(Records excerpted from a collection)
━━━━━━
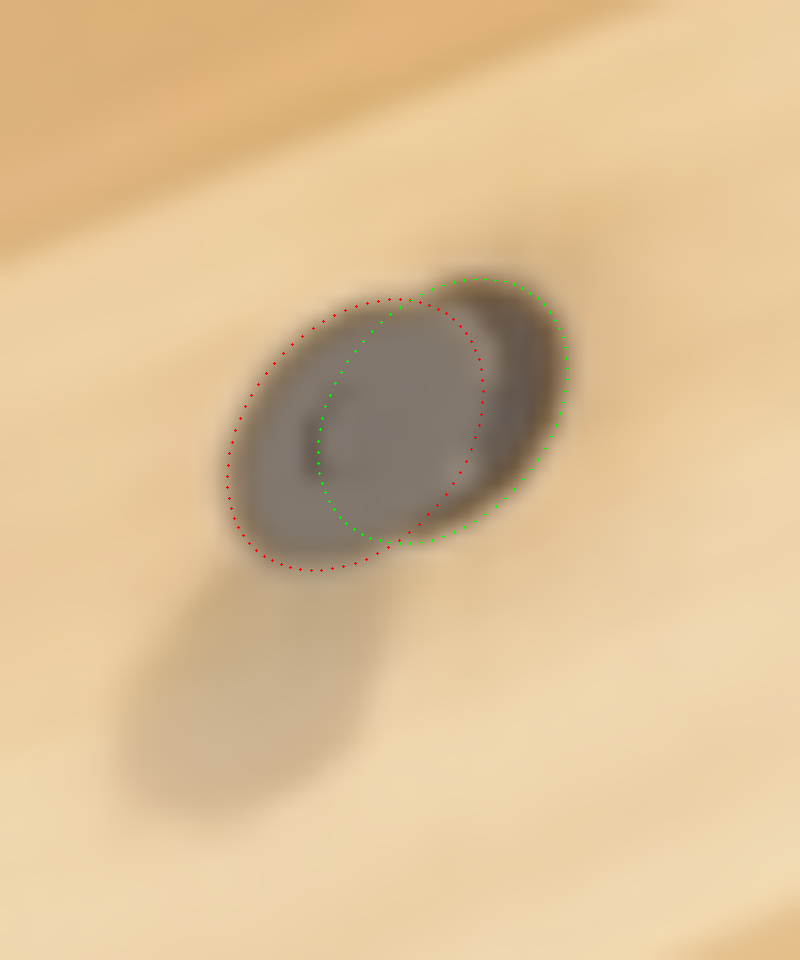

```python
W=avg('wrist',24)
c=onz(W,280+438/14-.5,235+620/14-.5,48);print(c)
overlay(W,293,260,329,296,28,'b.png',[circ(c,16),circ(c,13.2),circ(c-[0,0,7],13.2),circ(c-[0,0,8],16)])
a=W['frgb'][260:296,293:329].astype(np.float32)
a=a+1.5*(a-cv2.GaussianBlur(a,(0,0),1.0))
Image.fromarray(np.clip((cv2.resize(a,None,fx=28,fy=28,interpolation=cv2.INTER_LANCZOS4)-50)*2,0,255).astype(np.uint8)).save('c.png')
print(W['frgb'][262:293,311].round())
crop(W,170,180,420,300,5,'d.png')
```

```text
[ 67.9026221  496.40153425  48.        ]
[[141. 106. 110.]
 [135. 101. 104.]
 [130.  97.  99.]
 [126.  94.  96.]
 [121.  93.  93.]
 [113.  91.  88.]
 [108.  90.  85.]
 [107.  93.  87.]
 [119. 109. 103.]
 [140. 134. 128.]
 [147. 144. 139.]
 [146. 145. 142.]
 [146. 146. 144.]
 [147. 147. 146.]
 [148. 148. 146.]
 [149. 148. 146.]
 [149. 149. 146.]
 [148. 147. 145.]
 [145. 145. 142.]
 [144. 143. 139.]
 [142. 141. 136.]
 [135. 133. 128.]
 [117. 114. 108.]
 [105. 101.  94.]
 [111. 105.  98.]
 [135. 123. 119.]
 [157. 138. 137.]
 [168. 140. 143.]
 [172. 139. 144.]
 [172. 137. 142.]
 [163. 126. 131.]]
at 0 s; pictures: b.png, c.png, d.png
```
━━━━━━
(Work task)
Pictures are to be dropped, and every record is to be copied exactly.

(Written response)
```python
W=avg('wrist',24)
c=onz(W,280+438/14-.5,235+620/14-.5,48);print(c)
overlay(W,293,260,329,296,28,'b.png',[circ(c,16),circ(c,13.2),circ(c-[0,0,7],13.2),circ(c-[0,0,8],16)])
a=W['frgb'][260:296,293:329].astype(np.float32)
a=a+1.5*(a-cv2.GaussianBlur(a,(0,0),1.0))
Image.fromarray(np.clip((cv2.resize(a,None,fx=28,fy=28,interpolation=cv2.INTER_LANCZOS4)-50)*2,0,255).astype(np.uint8)).save('c.png')
print(W['frgb'][262:293,311].round())
crop(W,170,180,420,300,5,'d.png')
```

```text
[ 67.9026221  496.40153425  48.        ]
[[141. 106. 110.]
 [135. 101. 104.]
 [130.  97.  99.]
 [126.  94.  96.]
 [121.  93.  93.]
 [113.  91.  88.]
 [108.  90.  85.]
 [107.  93.  87.]
 [119. 109. 103.]
 [140. 134. 128.]
 [147. 144. 139.]
 [146. 145. 142.]
 [146. 146. 144.]
 [147. 147. 146.]
 [148. 148. 146.]
 [149. 148. 146.]
 [149. 149. 146.]
 [148. 147. 145.]
 [145. 145. 142.]
 [144. 143. 139.]
 [142. 141. 136.]
 [135. 133. 128.]
 [117. 114. 108.]
 [105. 101.  94.]
 [111. 105.  98.]
 [135. 123. 119.]
 [157. 138. 137.]
 [168. 140. 143.]
 [172. 139. 144.]
 [172. 137. 142.]
 [163. 126. 131.]]
at 0 s; pictures: b.png, c.png, d.png
```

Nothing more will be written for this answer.